Cereghino and Fifer are a bit stiff in the early going, as if they're taking the whole thing a little too seriously. The ladies, however, are all more comfortable embracing the silliness of the dialogue and the setup; the contrast is obvious when Engel and Cereghino sing the very pretty and wholly ridiculous power ballad "Housewares Employee." Engel mimes flying to her love as a bird, leaping and flapping her arms with abandon, demonstrating fantastic breath control as she does it. Cereghino sort of shuffle-hops to her. And Skidis, once transformed into a demon, becomes a maliciously punning jack-in-the-box, popping up out of the basement to insult everyone in sight; she also has an insane cackle that never falters.

Fortunately, Cereghino throws himself into it once he has to fight his right hand and cut it off with a chainsaw. The dams break, and the blood floods the stage as he laughs wildly over the ratcheting of the chainsaw. He and Engel also pull off a nifty bit of stage magic when Ash decapitates Linda.

While Act One is slow to start, the second act begins with a fountain of blood and never looks back. The arrival of new romantic interest Annie (Brittany Kohl) and gigantic backwoods bumpkin Jake (Zachary Stefaniak) gives the show new legs, as both actors play their parts with unfettered zest.
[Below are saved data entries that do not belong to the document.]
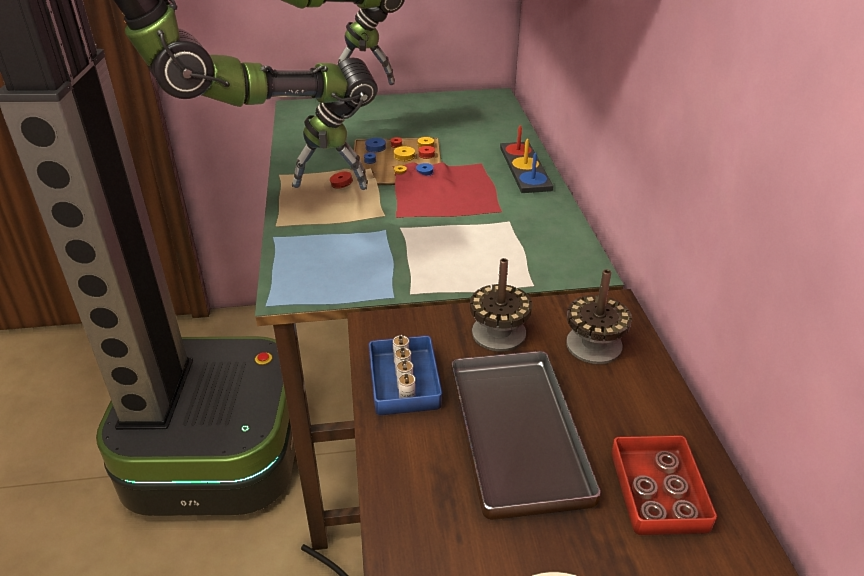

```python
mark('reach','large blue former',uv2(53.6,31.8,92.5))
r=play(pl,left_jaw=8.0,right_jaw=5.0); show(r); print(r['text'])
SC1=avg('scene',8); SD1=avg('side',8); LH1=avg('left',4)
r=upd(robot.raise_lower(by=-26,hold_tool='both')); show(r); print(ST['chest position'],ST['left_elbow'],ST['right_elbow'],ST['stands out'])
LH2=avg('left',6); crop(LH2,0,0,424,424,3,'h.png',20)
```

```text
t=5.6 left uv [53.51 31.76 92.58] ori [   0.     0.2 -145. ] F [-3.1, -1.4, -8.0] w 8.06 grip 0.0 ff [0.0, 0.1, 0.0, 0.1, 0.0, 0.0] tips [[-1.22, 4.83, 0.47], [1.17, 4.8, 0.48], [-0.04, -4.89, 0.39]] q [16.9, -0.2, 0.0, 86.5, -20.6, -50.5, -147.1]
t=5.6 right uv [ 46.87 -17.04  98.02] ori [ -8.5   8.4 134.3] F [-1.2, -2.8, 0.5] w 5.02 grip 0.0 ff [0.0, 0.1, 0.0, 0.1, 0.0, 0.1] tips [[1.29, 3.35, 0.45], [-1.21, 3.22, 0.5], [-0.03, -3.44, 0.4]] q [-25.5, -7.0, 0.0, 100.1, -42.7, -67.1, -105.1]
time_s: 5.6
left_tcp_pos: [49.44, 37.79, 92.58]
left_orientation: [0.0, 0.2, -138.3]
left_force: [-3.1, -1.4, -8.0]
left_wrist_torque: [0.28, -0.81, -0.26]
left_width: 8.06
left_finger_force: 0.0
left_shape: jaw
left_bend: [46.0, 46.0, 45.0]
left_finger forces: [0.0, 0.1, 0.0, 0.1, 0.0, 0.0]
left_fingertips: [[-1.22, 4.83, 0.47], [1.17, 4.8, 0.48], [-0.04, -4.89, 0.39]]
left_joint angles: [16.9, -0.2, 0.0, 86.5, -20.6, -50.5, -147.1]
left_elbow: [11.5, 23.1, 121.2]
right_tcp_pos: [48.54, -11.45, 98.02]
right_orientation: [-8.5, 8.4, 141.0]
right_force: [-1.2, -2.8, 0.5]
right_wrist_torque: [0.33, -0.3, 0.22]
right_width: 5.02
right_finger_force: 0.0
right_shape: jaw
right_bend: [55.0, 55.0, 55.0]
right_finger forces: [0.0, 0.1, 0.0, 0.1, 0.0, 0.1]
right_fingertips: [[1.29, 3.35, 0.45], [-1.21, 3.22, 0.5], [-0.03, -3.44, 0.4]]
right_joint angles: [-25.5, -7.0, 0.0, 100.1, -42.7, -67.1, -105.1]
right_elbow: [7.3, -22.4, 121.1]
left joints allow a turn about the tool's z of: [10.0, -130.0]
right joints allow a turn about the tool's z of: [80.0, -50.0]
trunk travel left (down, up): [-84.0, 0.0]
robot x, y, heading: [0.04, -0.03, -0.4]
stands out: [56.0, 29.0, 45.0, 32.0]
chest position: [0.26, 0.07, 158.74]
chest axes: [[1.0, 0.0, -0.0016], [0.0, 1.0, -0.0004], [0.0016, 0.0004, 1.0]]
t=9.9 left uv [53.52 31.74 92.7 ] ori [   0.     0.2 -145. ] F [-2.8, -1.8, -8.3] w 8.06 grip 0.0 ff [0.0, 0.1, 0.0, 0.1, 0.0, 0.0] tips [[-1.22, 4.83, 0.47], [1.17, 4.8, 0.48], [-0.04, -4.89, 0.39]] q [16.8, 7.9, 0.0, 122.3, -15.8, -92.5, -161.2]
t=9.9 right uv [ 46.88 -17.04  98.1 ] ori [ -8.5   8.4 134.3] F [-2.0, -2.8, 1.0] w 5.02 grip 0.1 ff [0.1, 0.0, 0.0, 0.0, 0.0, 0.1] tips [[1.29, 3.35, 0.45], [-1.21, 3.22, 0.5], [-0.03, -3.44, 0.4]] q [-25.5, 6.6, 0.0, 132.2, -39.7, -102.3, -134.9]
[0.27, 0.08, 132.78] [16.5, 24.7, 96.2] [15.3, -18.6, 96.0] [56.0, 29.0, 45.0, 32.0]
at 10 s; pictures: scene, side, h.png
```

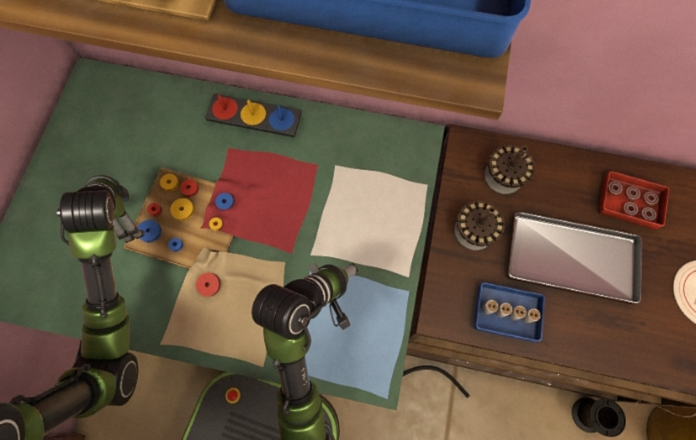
If you pay for seats in the Splatter Zone, this act gives you your money's worth. Stefaniak's death song, "Ode to an Accidental Stabbing," is awash in gore, as are the first two rows. In a performance last week Ash shot a demon at deep stage left and the blood doused the face of a man seated at stage right.

It's always good to end a show on a high note.